By Maria T. Zuber February 24, 2017
Maria T. Zuber is the vice president for research at the Massachusetts Institute of Technology and Chair of the National Science Board.

I grew up in a place named for coal: Carbon County, Pa., where energy-rich anthracite coal was discovered in the late 1700s. By the early 1900s, eastern Pennsylvania employed more than 180,000 miners. By the 1970s — when I left Carbon County for college — just 2,000 of those jobs remained.

For decades, my family’s path traced the arc of the industry. Both my grandfathers mined anthracite. My father’s father died of black lung before I was born. My mother’s father lived long enough to get a pink slip, teach himself to repair TVs and radios and finally get a job on the Pennsylvania Turnpike. He often slept in a recliner because he couldn’t breathe in bed. He had black lung, too.

We faced economic challenges, but thanks to my father’s career as a state trooper, we had more security than most. Still, our neighbors’ struggles left a deep impression on me. When I hear coal-mining communities talk bitterly about a “war on coal,” I understand why they feel under attack. I know the deep anxiety born from years of watching their towns empty out and opportunity evaporate.

I was one of the people who left, in my case to pursue my passion for science. I was lucky: I became the first woman to head a science department at MIT, as well as the first woman to lead a NASA planetary mission.

As a daughter of coal country, I know the suffering of people whose fates are tied to the price of a ton of coal. But as a scientist, I know that we cannot repeal the laws of physics: When coal burns, it emits more carbon dioxide than any other fossil fuel. And if we keep emitting this gas into the atmosphere, Earth will continue to heat up, imposing devastating risks on current and future generations. There is no escaping these facts, just as there is no escaping gravity if you step off a ledge.

The move to clean energy is imperative. In the long run, that transition will create more jobs than it destroys. But that is no comfort to families whose livelihoods and communities have collapsed along with the demand for coal. We owe something to the people who do the kind of dangerous and difficult work my grandfathers did so that we can power our modern economy.

Fortunately, there are ways we can declare war on coal’s carbon emissions without declaring war on coal communities.

First, we should aggressively pursue carbon capture and storage technology, which catches carbon dioxide from coal power plants before it is released into the atmosphere and stores it underground. To be practical, advances in capture efficiency must be coupled with dramatic decreases in deployment costs and an understanding of the environmental impacts of storage. These are not intractable problems; scientific and technological innovations could change the game.

Next, we should look beyond combustion and steel production to find new ways to make coal useful. In 2015, 91 percent of coal use was for electrical power. But researchers are exploring whether coal can be used more widely as a material for the production of carbon fiber, batteries and electronics — indeed, even solar panels.

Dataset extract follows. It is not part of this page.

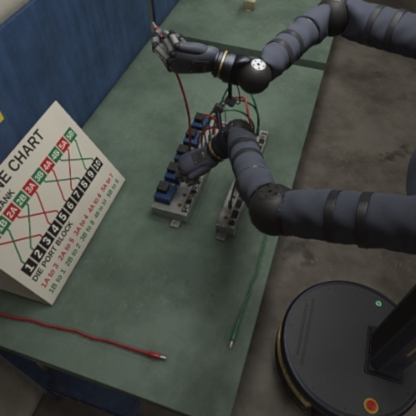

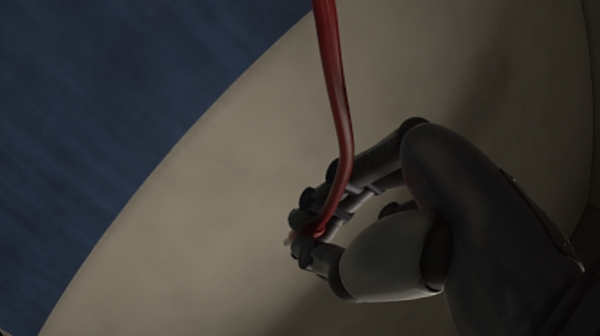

These avenues hold promise, but even if carbon capture becomes practicable and we expand other uses for coal, the industry will never come roaring back. Globally, coal’s market share is dropping, driven by a range of factors, including cheap natural gas and the rapidly declining costs of wind and solar energy.

That’s why we must also commit to helping the workers and communities that are hurt when coal mines and coal plants reduce their operations or shut down. Policymakers, researchers and advocates have proposed a range of solutions at the federal and state levels to promote economic development; help coal workers transition to jobs in other industries, including renewable energy; and maintain benefits for retired coal workers.

Helping coal country is an issue with bipartisan support. Still, to succeed, strategies such as these may require a champion who, like President Trump, has widespread support in coal country and can address skepticism from coal communities.

Eventually, the practice of burning coal and other fossil fuels for energy — especially without the use of carbon capture and storage technologies — will end. It has to. The question is whether we have the wisdom to end it in an orderly way that addresses the pain of coal communities — and quickly enough to prevent the worst impacts of climate change. Our choices will determine the future not just for coal country, but for all of us.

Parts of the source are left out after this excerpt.